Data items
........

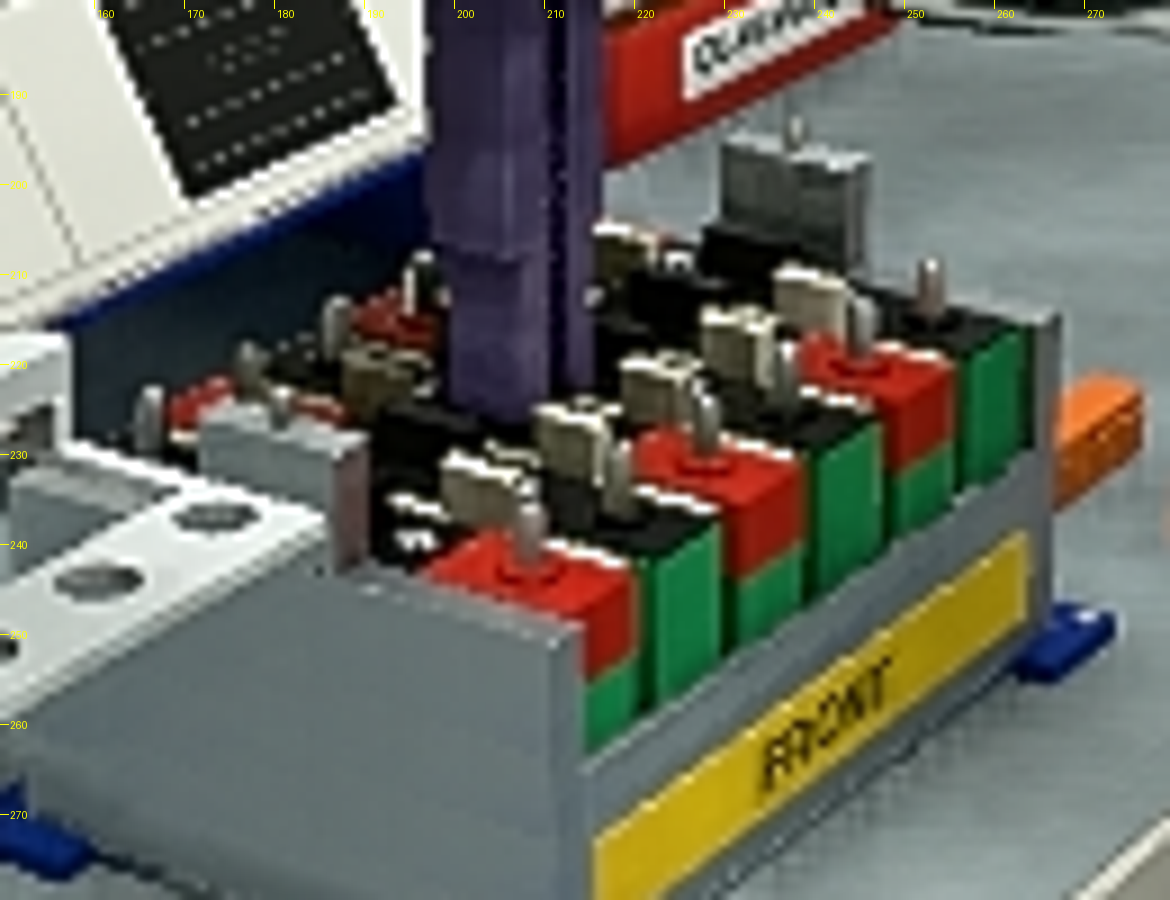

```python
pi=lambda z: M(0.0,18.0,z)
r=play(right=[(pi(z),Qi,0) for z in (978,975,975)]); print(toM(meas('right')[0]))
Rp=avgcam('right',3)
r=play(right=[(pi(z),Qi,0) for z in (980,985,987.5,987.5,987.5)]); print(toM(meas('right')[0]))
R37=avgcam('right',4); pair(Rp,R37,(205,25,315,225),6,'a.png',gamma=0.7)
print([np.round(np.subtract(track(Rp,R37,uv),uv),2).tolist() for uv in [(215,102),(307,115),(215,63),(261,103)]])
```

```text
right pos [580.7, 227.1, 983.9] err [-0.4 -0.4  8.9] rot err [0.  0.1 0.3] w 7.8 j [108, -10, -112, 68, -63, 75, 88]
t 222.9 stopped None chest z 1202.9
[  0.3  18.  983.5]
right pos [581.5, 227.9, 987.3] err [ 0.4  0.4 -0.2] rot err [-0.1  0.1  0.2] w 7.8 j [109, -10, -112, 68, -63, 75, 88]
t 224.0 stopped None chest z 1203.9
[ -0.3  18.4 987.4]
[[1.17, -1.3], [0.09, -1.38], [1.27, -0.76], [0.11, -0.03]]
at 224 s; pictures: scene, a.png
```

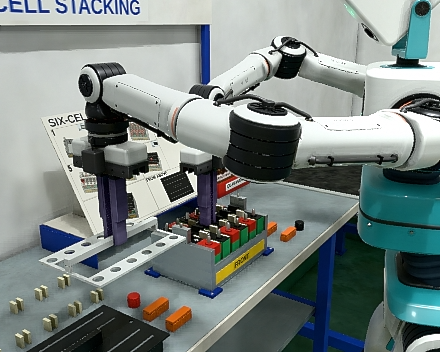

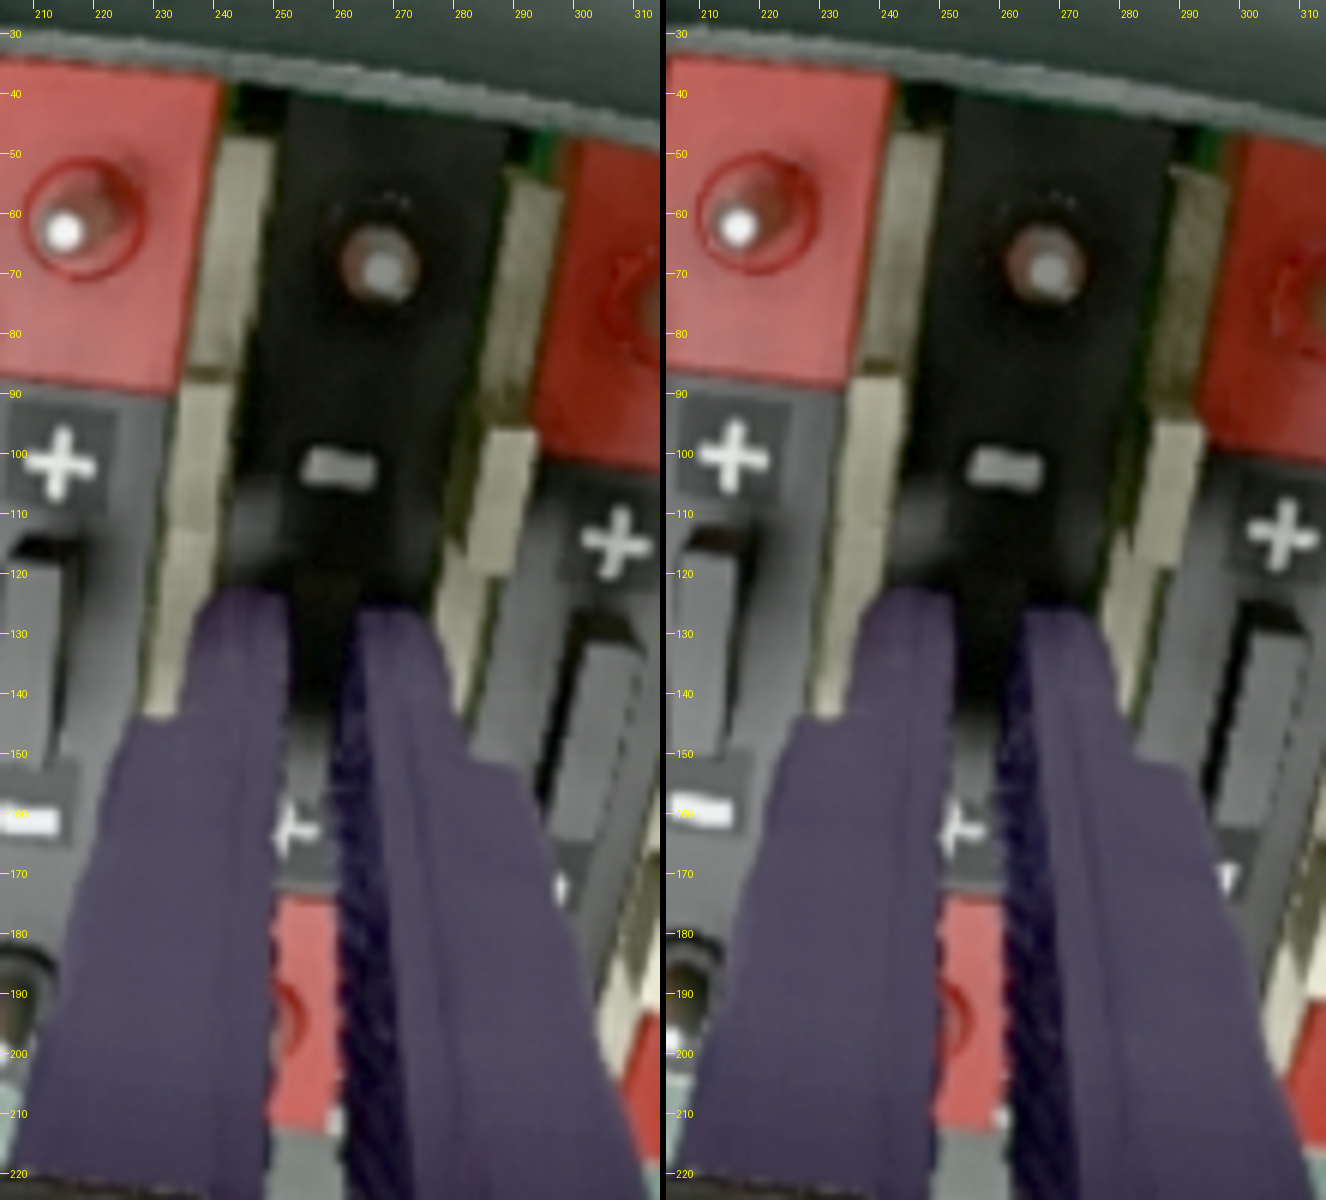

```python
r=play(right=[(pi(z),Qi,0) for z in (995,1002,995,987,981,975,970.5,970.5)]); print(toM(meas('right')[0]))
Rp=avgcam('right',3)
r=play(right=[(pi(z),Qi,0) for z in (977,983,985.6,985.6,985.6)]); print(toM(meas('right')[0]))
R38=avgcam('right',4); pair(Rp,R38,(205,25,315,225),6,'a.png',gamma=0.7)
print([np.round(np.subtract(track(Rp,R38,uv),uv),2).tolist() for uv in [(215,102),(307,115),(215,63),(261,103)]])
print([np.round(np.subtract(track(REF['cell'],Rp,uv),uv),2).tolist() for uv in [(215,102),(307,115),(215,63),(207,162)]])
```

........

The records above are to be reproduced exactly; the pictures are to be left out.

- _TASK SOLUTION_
```python
pi=lambda z: M(0.0,18.0,z)
r=play(right=[(pi(z),Qi,0) for z in (978,975,975)]); print(toM(meas('right')[0]))
Rp=avgcam('right',3)
r=play(right=[(pi(z),Qi,0) for z in (980,985,987.5,987.5,987.5)]); print(toM(meas('right')[0]))
R37=avgcam('right',4); pair(Rp,R37,(205,25,315,225),6,'a.png',gamma=0.7)
print([np.round(np.subtract(track(Rp,R37,uv),uv),2).tolist() for uv in [(215,102),(307,115),(215,63),(261,103)]])
```

```text
right pos [580.7, 227.1, 983.9] err [-0.4 -0.4  8.9] rot err [0.  0.1 0.3] w 7.8 j [108, -10, -112, 68, -63, 75, 88]
t 222.9 stopped None chest z 1202.9
[  0.3  18.  983.5]
right pos [581.5, 227.9, 987.3] err [ 0.4  0.4 -0.2] rot err [-0.1  0.1  0.2] w 7.8 j [109, -10, -112, 68, -63, 75, 88]
t 224.0 stopped None chest z 1203.9
[ -0.3  18.4 987.4]
[[1.17, -1.3], [0.09, -1.38], [1.27, -0.76], [0.11, -0.03]]
at 224 s; pictures: scene, a.png
```



```python
r=play(right=[(pi(z),Qi,0) for z in (995,1002,995,987,981,975,970.5,970.5)]); print(toM(meas('right')[0]))
Rp=avgcam('right',3)
r=play(right=[(pi(z),Qi,0) for z in (977,983,985.6,985.6,985.6)]); print(toM(meas('right')[0]))
R38=avgcam('right',4); pair(Rp,R38,(205,25,315,225),6,'a.png',gamma=0.7)
print([np.round(np.subtract(track(Rp,R38,uv),uv),2).tolist() for uv in [(215,102),(307,115),(215,63),(261,103)]])
print([np.round(np.subtract(track(REF['cell'],Rp,uv),uv),2).tolist() for uv in [(215,102),(307,115),(215,63),(207,162)]])
```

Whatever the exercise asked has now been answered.